Расстались в Почечуйках возле заросшего пыльной кровавой бузиной кладбища, из которого, как пенек трухлявый, торчала облезлая, полуразвалившаяся колокольня. Акулина Тимофеевна вверх по берегу Киленки припустила, туда, за лесок незнакомый, молоденький, — к новым белым домам, к шуму жизненному.
У Почечуева не было телевизора. Денежки, которые он не проедал на пельменях, уходили на импортную одежду, зато чаще, чем некоторые в его возрасте, посещал Иван Лукич кинематограф. Фильмы нравились ему остросюжетные, с детективной начинкой. Проглотит Почечуев такую возбуждающую пилюлю и вроде сам отчаянней, энергичней сделается и свои мускулы как бы выпуклее ощутит — в том числе и духовные. Но для самых сокровенных корешков души предпочитал Почечуев картины из сельской жизни смотреть. Благо за последние годы их одну за другой выпускали — по произведениям талантливых сценаристов-«деревенщиков». Смотрит такую ленту Иван Лукич, какие-нибудь «Печки-лавочки», и откровенно плачет, легкими, светлыми слезами исходит, наткнувшись на ласковый пейзаж с березкой и церковкой, на теплую ситуацию со старушечьими морщинами на завалинке избы, с босыми ребячьими пятками в луговых травах... Невозвратное детство, встреча с его отражением, — вот что волнует нас там, под уклоном, за горой жизни...
И вдруг Почечуев не в кино, а в натуральную, так сказать, величину ощутил себя в родном, далеком...
Что такое есть малая родина? Конкретная величина нашей привязанности к земле, к жизни, к вечности.
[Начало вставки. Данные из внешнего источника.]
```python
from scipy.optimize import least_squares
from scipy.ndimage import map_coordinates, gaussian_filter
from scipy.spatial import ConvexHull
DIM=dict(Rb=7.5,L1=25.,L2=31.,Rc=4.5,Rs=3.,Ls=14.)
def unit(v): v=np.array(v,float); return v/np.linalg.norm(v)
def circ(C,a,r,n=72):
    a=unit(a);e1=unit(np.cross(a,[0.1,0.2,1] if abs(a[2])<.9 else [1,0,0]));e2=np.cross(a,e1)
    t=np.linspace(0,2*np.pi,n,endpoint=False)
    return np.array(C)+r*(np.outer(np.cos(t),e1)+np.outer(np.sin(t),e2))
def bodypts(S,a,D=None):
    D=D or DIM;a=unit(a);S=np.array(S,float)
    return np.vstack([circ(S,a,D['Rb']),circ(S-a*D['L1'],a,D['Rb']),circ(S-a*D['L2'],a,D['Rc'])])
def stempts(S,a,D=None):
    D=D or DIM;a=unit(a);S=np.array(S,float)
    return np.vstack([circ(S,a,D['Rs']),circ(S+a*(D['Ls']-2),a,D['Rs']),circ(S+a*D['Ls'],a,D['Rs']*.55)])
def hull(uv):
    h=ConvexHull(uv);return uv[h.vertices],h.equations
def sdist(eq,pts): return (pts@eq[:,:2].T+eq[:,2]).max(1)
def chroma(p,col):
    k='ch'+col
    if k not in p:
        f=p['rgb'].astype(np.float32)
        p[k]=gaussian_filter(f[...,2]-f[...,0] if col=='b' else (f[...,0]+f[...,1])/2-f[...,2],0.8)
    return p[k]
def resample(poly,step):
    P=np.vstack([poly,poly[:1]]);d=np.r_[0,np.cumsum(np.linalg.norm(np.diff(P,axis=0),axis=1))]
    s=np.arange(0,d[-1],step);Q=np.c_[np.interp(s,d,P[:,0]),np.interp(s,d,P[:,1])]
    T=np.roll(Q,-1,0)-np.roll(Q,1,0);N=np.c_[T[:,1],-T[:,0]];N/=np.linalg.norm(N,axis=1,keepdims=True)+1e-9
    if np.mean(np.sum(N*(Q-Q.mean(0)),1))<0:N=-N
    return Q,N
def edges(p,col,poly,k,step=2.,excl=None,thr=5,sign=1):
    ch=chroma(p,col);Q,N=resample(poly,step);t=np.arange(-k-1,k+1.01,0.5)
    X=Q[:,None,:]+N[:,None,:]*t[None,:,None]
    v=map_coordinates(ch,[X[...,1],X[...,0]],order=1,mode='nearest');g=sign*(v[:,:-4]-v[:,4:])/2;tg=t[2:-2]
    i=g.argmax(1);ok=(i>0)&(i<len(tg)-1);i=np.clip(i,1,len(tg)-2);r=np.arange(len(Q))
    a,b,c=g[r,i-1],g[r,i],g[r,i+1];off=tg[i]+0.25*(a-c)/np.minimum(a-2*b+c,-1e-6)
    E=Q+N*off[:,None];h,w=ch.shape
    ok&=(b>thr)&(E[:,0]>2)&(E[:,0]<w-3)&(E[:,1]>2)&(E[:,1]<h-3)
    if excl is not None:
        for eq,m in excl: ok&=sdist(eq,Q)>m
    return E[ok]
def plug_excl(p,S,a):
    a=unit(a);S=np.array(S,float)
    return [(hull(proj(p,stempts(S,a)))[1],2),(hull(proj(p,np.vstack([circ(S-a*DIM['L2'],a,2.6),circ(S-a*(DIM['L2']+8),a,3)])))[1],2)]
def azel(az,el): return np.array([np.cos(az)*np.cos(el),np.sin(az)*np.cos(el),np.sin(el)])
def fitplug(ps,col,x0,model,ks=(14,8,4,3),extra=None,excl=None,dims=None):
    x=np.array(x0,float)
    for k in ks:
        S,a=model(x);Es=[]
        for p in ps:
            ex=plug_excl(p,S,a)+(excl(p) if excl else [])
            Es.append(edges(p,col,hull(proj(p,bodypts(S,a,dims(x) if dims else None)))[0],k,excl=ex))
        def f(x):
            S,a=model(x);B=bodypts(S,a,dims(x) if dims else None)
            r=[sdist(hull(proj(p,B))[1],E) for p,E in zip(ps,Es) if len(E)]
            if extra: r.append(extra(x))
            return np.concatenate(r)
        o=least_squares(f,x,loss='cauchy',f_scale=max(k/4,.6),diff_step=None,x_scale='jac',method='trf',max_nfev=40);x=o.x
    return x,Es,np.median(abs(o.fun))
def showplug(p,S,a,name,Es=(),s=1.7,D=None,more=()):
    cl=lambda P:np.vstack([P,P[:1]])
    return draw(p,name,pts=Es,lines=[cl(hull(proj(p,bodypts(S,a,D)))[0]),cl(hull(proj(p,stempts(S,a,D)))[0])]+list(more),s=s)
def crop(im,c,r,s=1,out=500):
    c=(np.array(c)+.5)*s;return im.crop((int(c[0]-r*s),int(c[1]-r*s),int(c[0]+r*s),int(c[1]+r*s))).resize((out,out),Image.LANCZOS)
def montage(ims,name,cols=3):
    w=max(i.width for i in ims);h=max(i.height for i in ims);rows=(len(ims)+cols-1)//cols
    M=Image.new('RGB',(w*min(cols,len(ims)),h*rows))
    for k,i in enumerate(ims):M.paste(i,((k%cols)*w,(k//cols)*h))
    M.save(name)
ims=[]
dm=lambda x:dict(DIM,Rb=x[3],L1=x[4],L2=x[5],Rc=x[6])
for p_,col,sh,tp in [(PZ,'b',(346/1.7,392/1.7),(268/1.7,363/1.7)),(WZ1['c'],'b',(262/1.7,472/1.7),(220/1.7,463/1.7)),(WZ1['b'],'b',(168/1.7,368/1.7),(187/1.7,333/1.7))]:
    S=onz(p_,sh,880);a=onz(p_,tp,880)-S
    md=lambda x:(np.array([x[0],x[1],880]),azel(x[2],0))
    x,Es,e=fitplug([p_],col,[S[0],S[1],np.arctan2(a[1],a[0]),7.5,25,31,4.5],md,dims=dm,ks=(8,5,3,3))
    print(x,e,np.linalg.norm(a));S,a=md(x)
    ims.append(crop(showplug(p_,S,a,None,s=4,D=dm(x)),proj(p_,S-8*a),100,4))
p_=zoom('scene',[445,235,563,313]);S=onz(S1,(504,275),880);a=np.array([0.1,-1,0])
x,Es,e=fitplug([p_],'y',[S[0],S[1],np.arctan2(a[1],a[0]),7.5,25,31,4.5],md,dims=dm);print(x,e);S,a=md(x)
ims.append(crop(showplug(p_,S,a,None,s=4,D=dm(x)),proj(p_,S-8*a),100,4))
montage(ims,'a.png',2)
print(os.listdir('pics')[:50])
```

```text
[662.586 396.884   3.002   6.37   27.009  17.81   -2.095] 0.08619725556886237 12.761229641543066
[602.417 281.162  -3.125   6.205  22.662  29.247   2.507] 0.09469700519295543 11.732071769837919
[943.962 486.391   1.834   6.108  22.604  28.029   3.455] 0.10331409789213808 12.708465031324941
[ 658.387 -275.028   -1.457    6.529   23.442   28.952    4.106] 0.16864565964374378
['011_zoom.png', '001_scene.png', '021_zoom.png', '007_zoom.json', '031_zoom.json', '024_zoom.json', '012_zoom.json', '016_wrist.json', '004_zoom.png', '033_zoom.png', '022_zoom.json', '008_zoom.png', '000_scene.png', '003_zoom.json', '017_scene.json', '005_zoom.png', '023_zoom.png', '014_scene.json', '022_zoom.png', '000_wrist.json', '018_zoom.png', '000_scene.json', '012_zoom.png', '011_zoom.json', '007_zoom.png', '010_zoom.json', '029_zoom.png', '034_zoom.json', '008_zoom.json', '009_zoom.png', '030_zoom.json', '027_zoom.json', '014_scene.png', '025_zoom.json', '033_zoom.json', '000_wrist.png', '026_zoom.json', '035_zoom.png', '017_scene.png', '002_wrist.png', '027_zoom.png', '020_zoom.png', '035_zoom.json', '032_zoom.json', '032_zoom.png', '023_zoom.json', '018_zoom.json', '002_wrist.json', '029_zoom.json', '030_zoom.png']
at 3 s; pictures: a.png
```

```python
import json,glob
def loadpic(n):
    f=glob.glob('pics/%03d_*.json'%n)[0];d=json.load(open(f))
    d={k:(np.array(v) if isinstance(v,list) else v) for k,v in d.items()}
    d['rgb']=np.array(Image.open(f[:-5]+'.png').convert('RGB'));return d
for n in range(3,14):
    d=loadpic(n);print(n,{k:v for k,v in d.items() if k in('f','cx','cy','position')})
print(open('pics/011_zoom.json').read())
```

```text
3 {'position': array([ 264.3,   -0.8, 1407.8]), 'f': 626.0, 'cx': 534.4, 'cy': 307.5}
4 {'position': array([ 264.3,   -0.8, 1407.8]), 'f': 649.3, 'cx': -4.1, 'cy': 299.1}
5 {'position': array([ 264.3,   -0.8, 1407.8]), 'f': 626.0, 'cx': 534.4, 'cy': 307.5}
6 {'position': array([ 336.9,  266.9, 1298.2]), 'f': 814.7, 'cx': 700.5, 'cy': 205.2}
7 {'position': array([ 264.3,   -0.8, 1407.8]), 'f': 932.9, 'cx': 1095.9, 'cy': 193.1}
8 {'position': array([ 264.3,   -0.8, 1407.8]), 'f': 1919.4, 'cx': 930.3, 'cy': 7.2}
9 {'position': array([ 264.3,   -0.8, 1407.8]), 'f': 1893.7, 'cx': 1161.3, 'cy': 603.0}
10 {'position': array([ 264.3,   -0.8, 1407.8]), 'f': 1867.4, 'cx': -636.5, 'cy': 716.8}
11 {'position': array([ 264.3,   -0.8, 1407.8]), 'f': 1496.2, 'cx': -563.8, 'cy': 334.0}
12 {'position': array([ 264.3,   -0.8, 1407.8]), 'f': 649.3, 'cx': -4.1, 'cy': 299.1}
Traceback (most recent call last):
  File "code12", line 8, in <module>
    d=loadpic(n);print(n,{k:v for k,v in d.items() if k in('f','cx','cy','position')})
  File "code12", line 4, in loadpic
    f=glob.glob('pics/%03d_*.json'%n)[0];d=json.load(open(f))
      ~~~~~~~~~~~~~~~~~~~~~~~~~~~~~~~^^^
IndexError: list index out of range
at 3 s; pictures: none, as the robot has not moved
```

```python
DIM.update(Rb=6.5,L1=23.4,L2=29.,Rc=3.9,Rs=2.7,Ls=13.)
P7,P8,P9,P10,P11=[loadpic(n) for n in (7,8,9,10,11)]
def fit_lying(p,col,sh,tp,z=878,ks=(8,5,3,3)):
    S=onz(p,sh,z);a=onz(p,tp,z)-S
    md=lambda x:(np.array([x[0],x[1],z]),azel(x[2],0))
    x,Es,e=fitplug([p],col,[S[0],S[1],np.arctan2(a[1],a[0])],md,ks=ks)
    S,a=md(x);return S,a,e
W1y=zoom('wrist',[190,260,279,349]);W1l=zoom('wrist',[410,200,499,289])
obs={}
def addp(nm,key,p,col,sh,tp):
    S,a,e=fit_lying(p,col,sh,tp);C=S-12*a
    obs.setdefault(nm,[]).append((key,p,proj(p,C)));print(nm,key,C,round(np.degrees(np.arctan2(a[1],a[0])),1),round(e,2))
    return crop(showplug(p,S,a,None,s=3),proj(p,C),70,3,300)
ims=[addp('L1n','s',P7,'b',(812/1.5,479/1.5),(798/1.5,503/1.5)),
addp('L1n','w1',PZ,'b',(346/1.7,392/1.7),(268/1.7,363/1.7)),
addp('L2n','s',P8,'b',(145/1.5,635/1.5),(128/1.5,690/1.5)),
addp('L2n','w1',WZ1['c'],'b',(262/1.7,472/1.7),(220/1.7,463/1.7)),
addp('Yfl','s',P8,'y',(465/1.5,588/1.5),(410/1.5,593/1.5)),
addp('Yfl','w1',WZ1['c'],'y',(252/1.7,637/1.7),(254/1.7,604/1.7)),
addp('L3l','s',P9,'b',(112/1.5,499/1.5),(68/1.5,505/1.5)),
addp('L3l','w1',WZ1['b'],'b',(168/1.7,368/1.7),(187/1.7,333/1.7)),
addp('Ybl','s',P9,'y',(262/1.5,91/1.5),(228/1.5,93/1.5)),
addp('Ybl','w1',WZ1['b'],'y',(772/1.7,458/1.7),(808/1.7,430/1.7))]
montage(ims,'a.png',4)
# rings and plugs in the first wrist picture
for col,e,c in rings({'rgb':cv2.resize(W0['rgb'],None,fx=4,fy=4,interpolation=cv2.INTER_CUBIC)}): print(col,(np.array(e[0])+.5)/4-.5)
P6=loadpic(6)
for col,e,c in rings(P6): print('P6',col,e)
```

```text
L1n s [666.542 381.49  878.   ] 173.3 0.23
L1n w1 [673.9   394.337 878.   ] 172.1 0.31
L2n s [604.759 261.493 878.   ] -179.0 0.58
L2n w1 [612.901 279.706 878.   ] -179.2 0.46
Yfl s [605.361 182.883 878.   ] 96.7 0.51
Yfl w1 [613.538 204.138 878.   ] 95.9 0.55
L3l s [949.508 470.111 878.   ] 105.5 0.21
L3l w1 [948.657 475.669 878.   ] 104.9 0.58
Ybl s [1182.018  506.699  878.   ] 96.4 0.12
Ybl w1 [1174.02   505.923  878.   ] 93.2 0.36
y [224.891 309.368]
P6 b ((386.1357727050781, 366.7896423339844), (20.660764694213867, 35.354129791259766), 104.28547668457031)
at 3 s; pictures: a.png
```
Иллюзия бессмертия именно в плакучей березе, с ветвей которой увидел ты даль заречную, она — в заросшем овраге, куда прятался ты, чтобы отведать дрожи первого поцелуя; она в тропе лесной, которая могла увести на край света... Бессмертие земное, явственное, еще не развенчанное свежими могилами близких, не обворованное болезнями плоти и увяданием духа.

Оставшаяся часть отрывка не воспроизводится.